この作品は、2019年の本屋大賞にノミネートされた作品であり、新しい恋愛小説の形を表現した作品です。
あらすじ
恋のライバルが、人類だとは限らない――!? 洋食屋の見習い・藤丸陽太は、植物学研究者をめざす本村紗英に恋をした。しかし本村は、三度の飯よりシロイヌナズナ(葉っぱ)の研究が好き。見た目が殺し屋のような教授、イモに惚れ込む老教授、サボテンを巨大化させる後輩男子など、愛おしい変わり者たちと地道な研究に情熱を燃やす日々……人生のすべてを植物に捧げる本村に、藤丸は恋の光合成を起こせるのか!? 道端の草も人間も、必死に生きている。世界の隅っこが輝きだす傑作長篇。
(中央公論新社より)
恋のライバルが植物⁉
これまでも様々な恋愛小説を読んできたが、主人公が恋をする相手の女性が植物を愛してやまず、人を好きになることを拒んでいるという設定の話は、斬新で新しいと思った。
恋をする対象をこれまでの恋愛小説では、人間としての感覚でしかとらえておらず、人が人以外に恋をしたり愛が芽生えたりするということを趣深く表現している作品だと感じた。
終わりなき恋路
主人公の藤丸は、植物学研究者を目指す木村に恋をするのだが、その木村は、シロイヌナズナという植物に人生を捧げてしまっているという状況が、なんとも面白いなと思いました。
藤丸の木村に対して恋心というのは、真っすぐで当たり前の恋なのに対して、木村は植物という生物学的に違っている生き物に心を奪われている。

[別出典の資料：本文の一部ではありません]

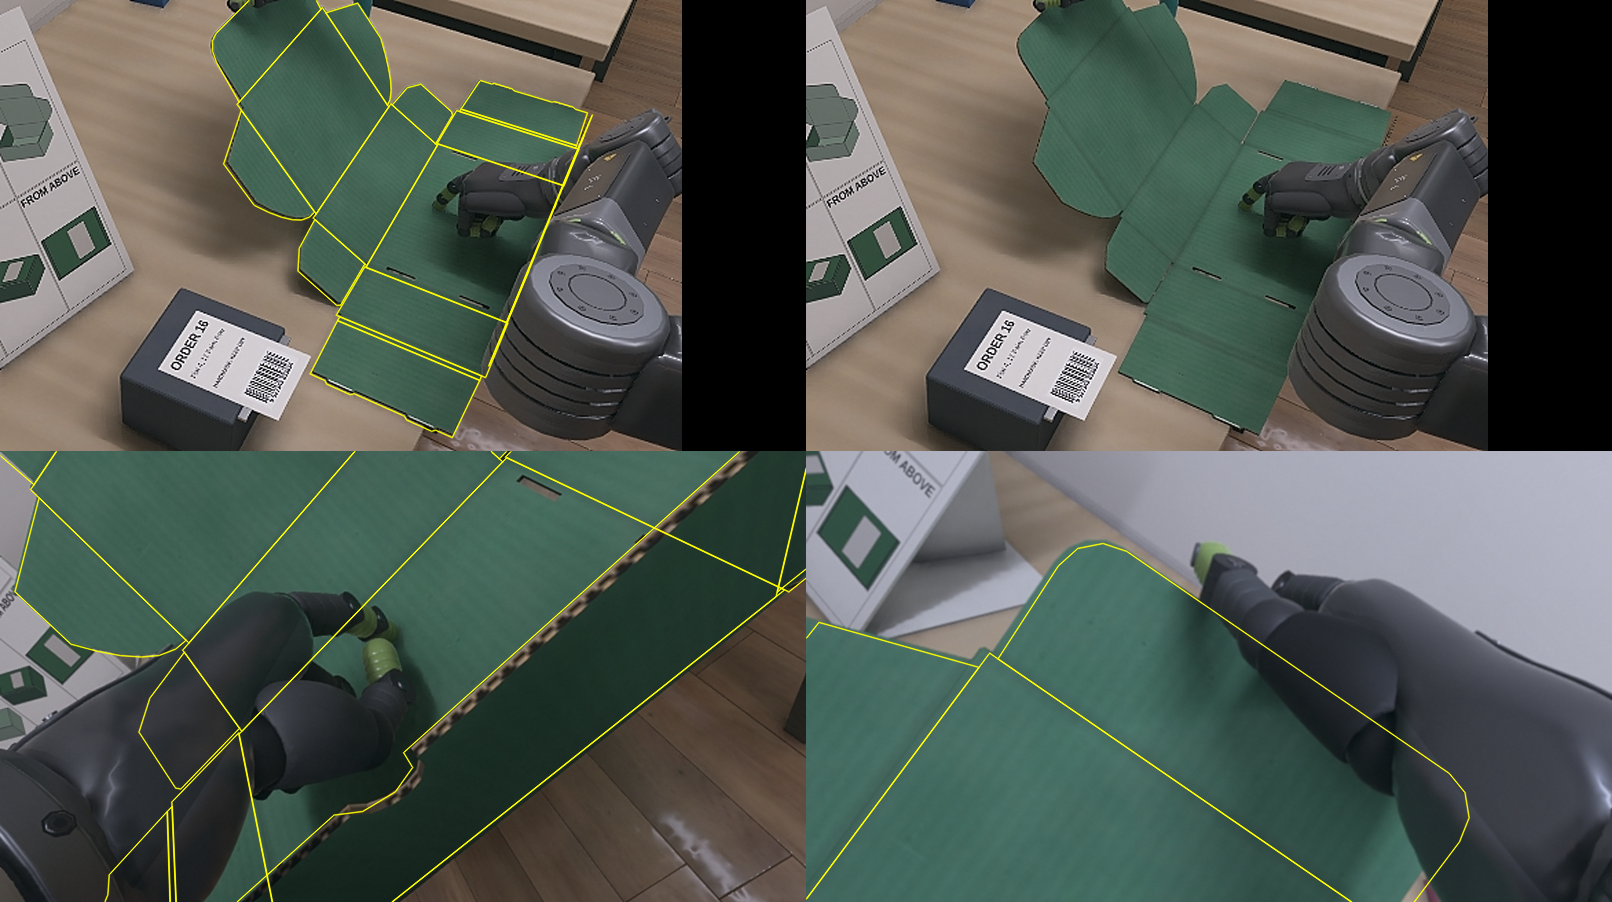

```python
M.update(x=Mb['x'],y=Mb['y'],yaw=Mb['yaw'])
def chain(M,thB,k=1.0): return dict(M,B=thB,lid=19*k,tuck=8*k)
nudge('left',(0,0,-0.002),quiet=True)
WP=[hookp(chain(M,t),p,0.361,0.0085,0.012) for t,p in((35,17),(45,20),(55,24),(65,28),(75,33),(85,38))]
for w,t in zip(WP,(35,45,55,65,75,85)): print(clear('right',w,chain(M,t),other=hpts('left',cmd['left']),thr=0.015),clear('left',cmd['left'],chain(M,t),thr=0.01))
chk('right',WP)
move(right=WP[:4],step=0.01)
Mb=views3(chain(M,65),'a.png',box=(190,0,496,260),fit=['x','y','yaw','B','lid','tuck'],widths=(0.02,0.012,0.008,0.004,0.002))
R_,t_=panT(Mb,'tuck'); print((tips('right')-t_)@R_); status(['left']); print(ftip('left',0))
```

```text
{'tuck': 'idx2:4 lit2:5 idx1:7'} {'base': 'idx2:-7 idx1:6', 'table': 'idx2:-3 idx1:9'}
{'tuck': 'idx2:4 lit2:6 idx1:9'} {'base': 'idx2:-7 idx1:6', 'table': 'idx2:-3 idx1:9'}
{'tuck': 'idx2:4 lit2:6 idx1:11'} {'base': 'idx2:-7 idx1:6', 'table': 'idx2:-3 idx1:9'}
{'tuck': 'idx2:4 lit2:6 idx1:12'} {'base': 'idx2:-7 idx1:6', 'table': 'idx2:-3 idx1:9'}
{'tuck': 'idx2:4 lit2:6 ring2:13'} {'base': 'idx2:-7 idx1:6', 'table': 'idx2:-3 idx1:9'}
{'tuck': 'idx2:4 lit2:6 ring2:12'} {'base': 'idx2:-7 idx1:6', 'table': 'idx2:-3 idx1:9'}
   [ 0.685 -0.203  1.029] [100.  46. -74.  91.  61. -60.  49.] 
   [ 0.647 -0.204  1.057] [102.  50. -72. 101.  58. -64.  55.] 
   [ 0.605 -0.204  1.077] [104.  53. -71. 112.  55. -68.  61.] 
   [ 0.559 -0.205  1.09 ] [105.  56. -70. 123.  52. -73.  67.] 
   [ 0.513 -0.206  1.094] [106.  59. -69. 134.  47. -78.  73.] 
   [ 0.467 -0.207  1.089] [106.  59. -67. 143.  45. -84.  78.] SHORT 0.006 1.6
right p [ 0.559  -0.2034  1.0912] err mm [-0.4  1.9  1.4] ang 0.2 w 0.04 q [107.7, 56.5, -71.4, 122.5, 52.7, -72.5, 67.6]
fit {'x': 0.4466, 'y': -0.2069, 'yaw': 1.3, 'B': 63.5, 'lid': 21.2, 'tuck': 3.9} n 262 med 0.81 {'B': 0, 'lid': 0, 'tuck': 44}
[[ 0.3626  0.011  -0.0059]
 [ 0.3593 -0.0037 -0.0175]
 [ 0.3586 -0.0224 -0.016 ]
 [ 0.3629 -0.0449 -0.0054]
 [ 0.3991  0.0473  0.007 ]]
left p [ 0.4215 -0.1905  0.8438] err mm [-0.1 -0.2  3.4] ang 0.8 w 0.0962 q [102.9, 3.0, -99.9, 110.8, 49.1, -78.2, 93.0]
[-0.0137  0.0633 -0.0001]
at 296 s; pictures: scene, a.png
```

恋愛小説としての正しさで言えば、藤丸の恋心は正当なものと言えるだろう。
しかし、木村はどうだろうか。
植物がいくら好きで愛してやまないとしても、人間としての恋を捨てているというのは、正当性に欠けている気がしてならない。
植物に愛するということは、人として生きることを捨てていると考えてもおかしくはないだろう。叶うことのない恋を追い続けるというのは、非常に難しく、辛いと思います。
愛なき世界に生きること
木村は、ある種愛を諦めたと言ってもいいのではないだろうか。
植物の世界に愛という概念が存在していないということをわかっていながら、自らも同じように愛のない世界で生きることを決意し、藤丸から向けられる好意を受け入れたい気持ちを持っていながらも、人生の優先順位はあくまでも植物であり続けるために、木村は、愛を捨てたのではないだろうか。
人としての気持ちを持ち、人から向けられる好意を感じながらも、愛のない世界を望む木村は、果たして幸せと言えるのだろうか。
自らの信念を貫いた先には、どんな未来が待っているのだろうか。